Gentili Dott. De Stefanis e Ing. Della Pina,

ringraziamo per la cortese e sollecita risposta alla nostra richiesta di installazione di nuove centraline e campionatori per il monitoraggio della qualità dell’aria nel quartiere di Cornigliano. Prendiamo atto delle spiegazioni relative al Programma di Valutazione e al Piano regionale di risanamento della qualità dell’aria, nonché delle motivazioni che hanno portato alla dismissione delle precedenti postazioni di rilevamento.

Consentiteci tuttavia di osservare, con tono rispettoso ma fermo, che probabilmente il Comune di Genova non vi ha informati di alcune modifiche significative intervenute nel quartiere:

• è stata aperta la nuova strada di grande scorrimento via Guido Rossa, oggi tra le arterie più trafficate della città;

• è presente nell’area un ampio deposito container, che contribuisce al costante flusso di mezzi pesanti e quindi all’incremento delle emissioni;

• resta operativa, a poche centinaia di metri, la struttura di trattamento fanghi del depuratore di Cornigliano, tra le più grandi d’Italia, già fonte di emissioni odorigene e impatti ambientali segnalati da anni dai residenti.

Alla luce di questi elementi oggettivi, appare difficile sostenere che “non siano intervenute variazioni sostanziali del quadro emissivo connesso alle attività industriali o al traffico”.

Evidenze epidemiologiche

I dati scientifici disponibili confermano che Cornigliano rappresenta un’area con un carico sanitario superiore alla media cittadina. Uno studio basato sui dati comunali (Contiero et al., International Journal of Environmental Research and Public Health, 2021) relativo al periodo 2009–2020 ha evidenziato che Cornigliano presenta gli SMR (Standardized Mortality Ratios) più elevati tra i 25 distretti di Genova, con valori pari a 124,4 per i maschi e 133,4 per le femmine. Tali valori rappresentano il massimo livello di mortalità standardizzata nell’intero Comune di Genova.

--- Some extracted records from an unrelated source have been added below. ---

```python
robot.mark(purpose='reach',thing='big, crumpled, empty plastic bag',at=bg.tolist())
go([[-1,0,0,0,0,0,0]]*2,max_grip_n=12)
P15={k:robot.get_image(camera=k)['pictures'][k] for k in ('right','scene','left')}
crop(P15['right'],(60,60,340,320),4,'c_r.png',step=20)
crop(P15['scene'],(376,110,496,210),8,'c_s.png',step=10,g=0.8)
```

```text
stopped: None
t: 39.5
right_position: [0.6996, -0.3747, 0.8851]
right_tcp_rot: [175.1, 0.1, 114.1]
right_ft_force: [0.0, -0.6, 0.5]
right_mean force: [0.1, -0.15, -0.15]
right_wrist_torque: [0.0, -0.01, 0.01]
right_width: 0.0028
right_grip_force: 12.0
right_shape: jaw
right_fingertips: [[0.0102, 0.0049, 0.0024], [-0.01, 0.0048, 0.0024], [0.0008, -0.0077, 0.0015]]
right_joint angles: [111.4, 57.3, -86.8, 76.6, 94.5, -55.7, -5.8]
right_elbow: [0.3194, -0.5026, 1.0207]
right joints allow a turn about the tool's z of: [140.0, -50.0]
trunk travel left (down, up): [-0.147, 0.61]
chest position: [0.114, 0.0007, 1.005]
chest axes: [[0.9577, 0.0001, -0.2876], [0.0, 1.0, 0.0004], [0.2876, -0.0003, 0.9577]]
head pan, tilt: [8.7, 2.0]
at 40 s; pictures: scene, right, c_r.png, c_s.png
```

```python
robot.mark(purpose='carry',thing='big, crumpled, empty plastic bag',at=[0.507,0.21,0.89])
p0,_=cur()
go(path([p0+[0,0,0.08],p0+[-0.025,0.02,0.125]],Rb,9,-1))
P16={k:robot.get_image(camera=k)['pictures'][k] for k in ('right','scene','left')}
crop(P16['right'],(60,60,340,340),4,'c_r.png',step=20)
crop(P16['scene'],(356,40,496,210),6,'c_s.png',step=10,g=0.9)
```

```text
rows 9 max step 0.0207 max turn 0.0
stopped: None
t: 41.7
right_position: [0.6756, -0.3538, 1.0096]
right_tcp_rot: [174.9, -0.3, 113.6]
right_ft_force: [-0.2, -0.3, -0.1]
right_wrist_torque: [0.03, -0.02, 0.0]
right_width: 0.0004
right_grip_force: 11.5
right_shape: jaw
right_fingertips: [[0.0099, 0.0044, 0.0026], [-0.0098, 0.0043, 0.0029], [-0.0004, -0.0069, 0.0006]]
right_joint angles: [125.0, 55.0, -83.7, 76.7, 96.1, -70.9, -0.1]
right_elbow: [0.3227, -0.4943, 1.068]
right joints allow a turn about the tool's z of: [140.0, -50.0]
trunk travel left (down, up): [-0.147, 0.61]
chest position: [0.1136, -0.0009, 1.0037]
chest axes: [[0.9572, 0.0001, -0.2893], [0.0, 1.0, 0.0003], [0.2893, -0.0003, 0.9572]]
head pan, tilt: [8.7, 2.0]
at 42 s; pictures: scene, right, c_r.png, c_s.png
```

Già precedentemente, uno studio condotto su base epidemiologica locale (Casella et al., Epidemiologia & Prevenzione, 2005) aveva rilevato un eccesso di mortalità complessiva e aumenti significativi nell’incidenza di tumori dell’encefalo, del colon-retto, della prostata, oltre che di malattie respiratorie e neurodegenerative. Lo stesso studio documentava inoltre una riduzione delle ospedalizzazioni in seguito alla chiusura della cokeria, confermando il nesso tra condizioni ambientali e stato di salute della popolazione.

Queste evidenze epidemiologiche rendono indispensabile e urgente un nuovo sistema di monitoraggio ambientale — con centraline fisse e mobili — e una Valutazione di Impatto Sanitario (VIS) indipendente e preventiva, in conformità con il principio di precauzione sancito dall’art. 191 del Trattato sul Funzionamento dell’Unione Europea e con gli articoli 9 e 32 della Costituzione Italiana. Nel rispetto del diritto dei cittadini di Cornigliano a vivere in un ambiente salubre, chiediamo che la Regione Liguria, in collaborazione con ARPAL, disponga l’attivazione immediata di nuove postazioni di monitoraggio fisse e mobili nel quartiere, con campagne di campionamento prolungate e pubblicazione trasparente dei risultati. Tale misura rappresenterebbe un atto concreto di responsabilità istituzionale e di attenzione verso una popolazione che da decenni subisce il peso delle scelte industriali e infrastrutturali del territorio.

Restiamo a disposizione per ogni ulteriore confronto tecnico e confidiamo che la Regione vorrà agire con la sensibilità e l’urgenza che la situazione impone.